Correlation Between Astar and Hartford Multifactor
Can any of the company-specific risk be diversified away by investing in both Astar and Hartford Multifactor at the same time? Although using a correlation coefficient on its own may not help to predict future stock returns, this module helps to understand the diversifiable risk of combining Astar and Hartford Multifactor into the same portfolio, which is an essential part of the fundamental portfolio management process.
By analyzing existing cross correlation between Astar and Hartford Multifactor Developed, you can compare the effects of market volatilities on Astar and Hartford Multifactor and check how they will diversify away market risk if combined in the same portfolio for a given time horizon.
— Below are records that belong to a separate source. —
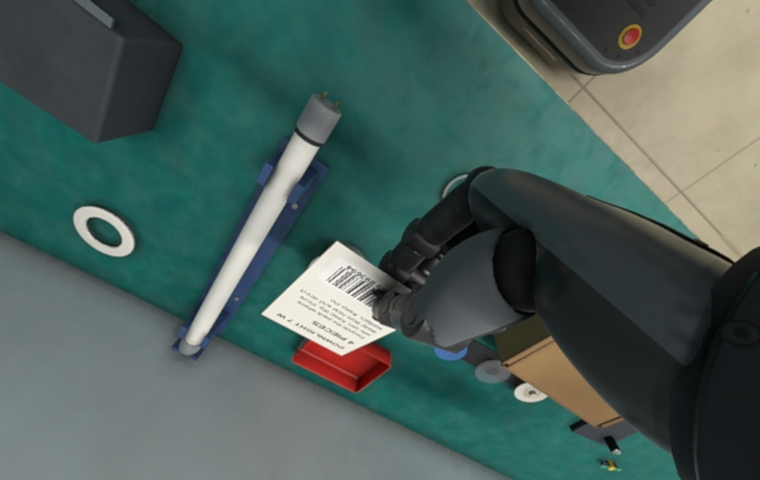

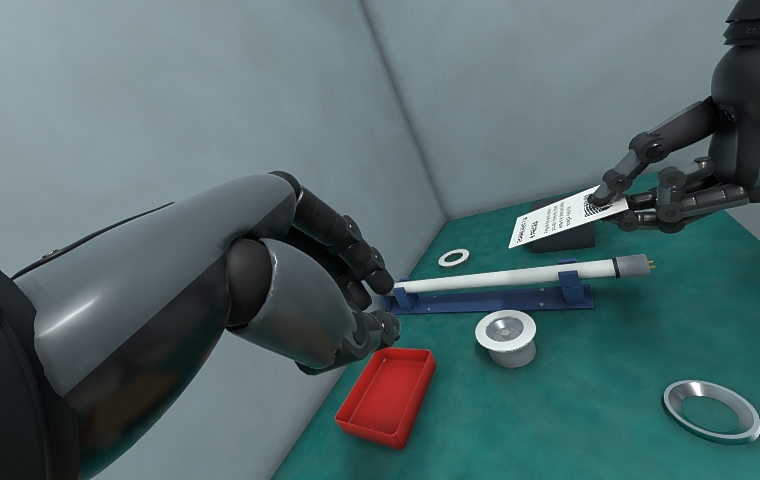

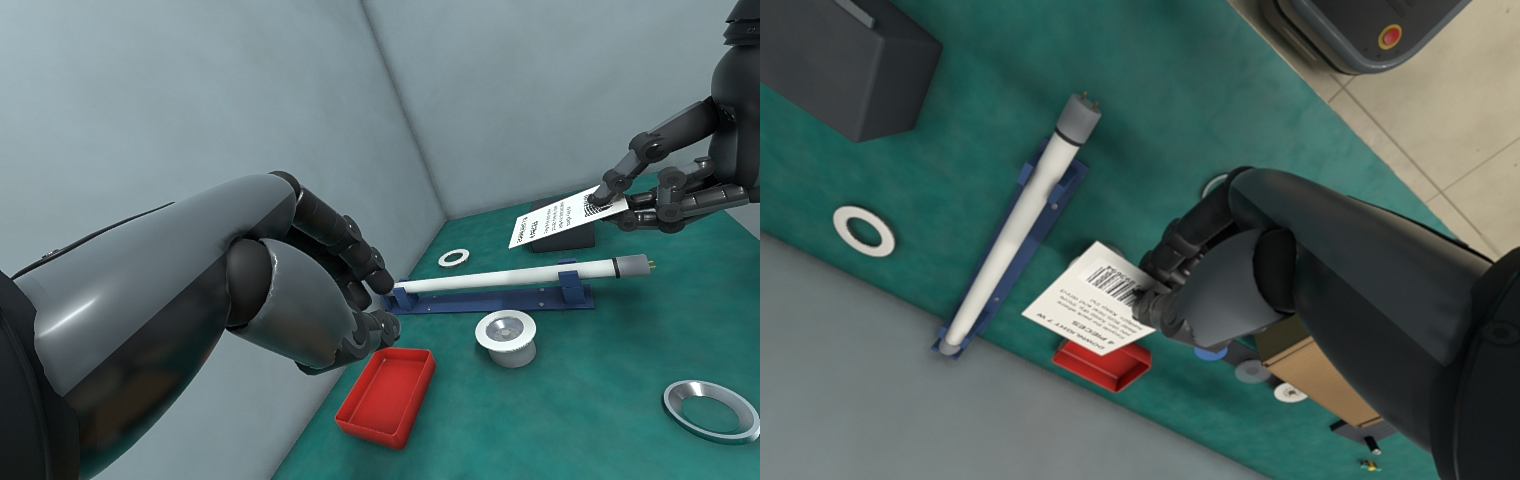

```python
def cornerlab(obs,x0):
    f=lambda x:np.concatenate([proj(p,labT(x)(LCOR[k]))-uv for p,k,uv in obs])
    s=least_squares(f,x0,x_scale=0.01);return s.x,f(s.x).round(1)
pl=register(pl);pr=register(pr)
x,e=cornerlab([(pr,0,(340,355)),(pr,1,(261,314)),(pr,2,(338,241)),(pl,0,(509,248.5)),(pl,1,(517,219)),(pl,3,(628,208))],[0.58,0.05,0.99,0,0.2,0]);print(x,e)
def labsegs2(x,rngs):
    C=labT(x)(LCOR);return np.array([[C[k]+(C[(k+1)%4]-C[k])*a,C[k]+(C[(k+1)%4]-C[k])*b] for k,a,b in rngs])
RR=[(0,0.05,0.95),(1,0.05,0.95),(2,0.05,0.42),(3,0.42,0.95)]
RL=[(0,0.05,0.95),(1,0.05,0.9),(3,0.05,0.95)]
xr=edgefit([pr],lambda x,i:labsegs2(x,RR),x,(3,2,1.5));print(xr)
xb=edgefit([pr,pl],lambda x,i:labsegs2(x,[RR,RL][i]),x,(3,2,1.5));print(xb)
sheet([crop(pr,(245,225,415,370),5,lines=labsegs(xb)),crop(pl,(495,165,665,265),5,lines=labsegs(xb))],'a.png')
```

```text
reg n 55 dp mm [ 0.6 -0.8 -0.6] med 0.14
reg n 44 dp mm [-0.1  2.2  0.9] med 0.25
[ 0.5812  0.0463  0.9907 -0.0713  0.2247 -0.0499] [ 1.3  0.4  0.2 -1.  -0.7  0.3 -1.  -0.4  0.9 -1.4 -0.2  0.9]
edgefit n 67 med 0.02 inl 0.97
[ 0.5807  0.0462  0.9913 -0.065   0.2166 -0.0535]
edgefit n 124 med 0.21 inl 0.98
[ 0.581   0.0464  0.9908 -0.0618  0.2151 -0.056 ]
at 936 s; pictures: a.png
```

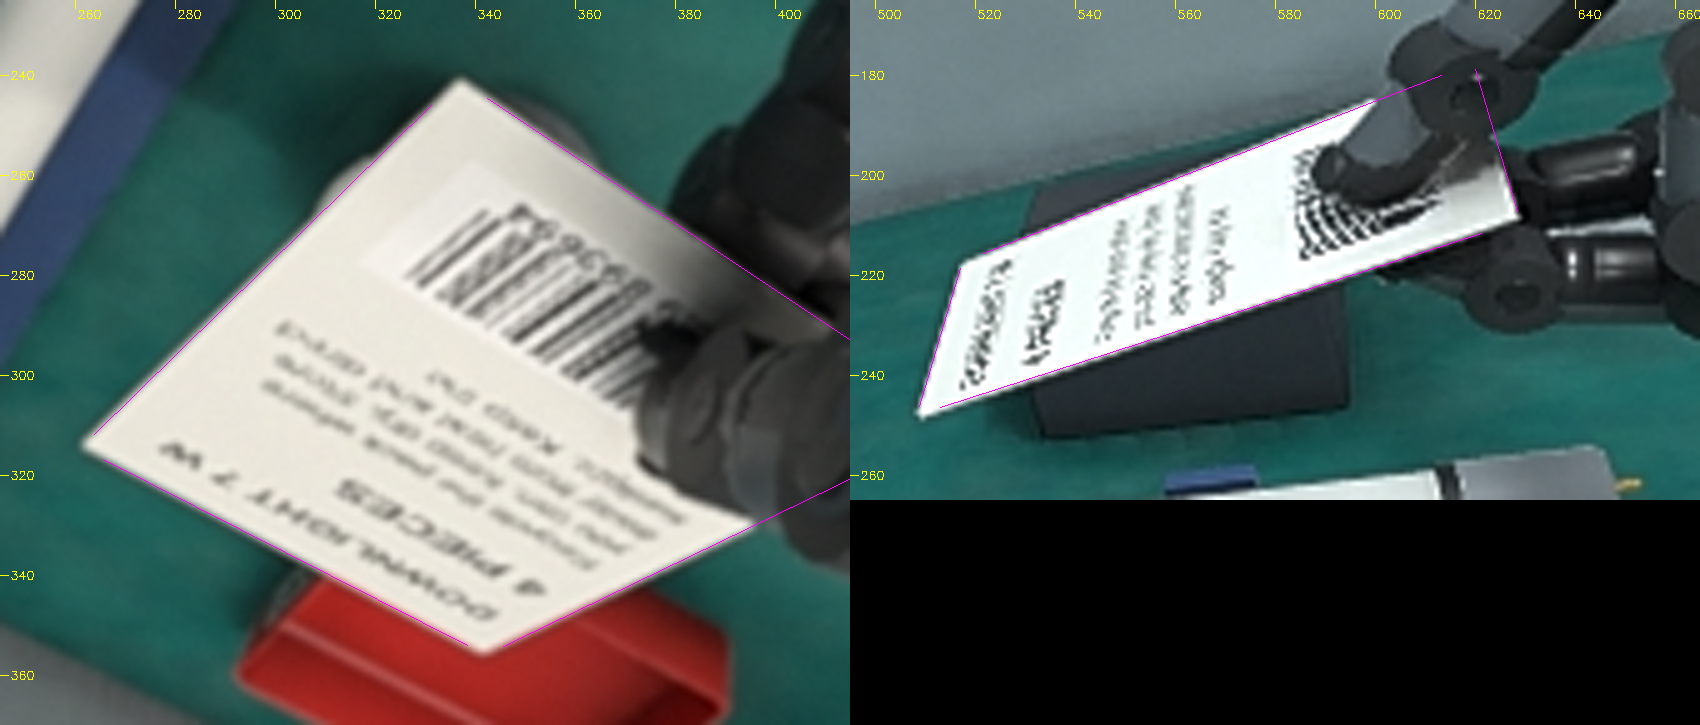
You can also utilize pair trading strategies of matching a long position in Astar with a short position of Hartford Multifactor. Check out your portfolio center. Please also check ongoing floating volatility patterns of Astar and Hartford Multifactor.
Diversification Opportunities for Astar and Hartford Multifactor
0.12 | Correlation Coefficient |
Average diversification
The 3 months correlation between Astar and Hartford is 0.12. Overlapping area represents the amount of risk that can be diversified away by holding Astar and Hartford Multifactor Developed in the same portfolio, assuming nothing else is changed. The correlation between historical prices or returns on Hartford Multifactor and Astar is a relative statistical measure of the degree to which these equity instruments tend to move together. The correlation coefficient measures the extent to which returns on Astar are associated (or correlated) with Hartford Multifactor. Values of the correlation coefficient range from -1 to +1, where. The correlation of zero (0) is possible when the price movement of Hartford Multifactor has no effect on the direction of Astar i.e., Astar and Hartford Multifactor go up and down completely randomly.
Pair Corralation between Astar and Hartford Multifactor
Assuming the 90 days trading horizon Astar is expected to under-perform the Hartford Multifactor. In addition to that, Astar is 6.29 times more volatile than Hartford Multifactor Developed. It trades about -0.26 of its total potential returns per unit of risk. Hartford Multifactor Developed is currently generating about 0.32 per unit of volatility. If you would invest 2,839 in Hartford Multifactor Developed on November 2, 2024 and sell it today you would earn a total of 121.00 from holding Hartford Multifactor Developed or generate 4.26% return on investment over 90 days.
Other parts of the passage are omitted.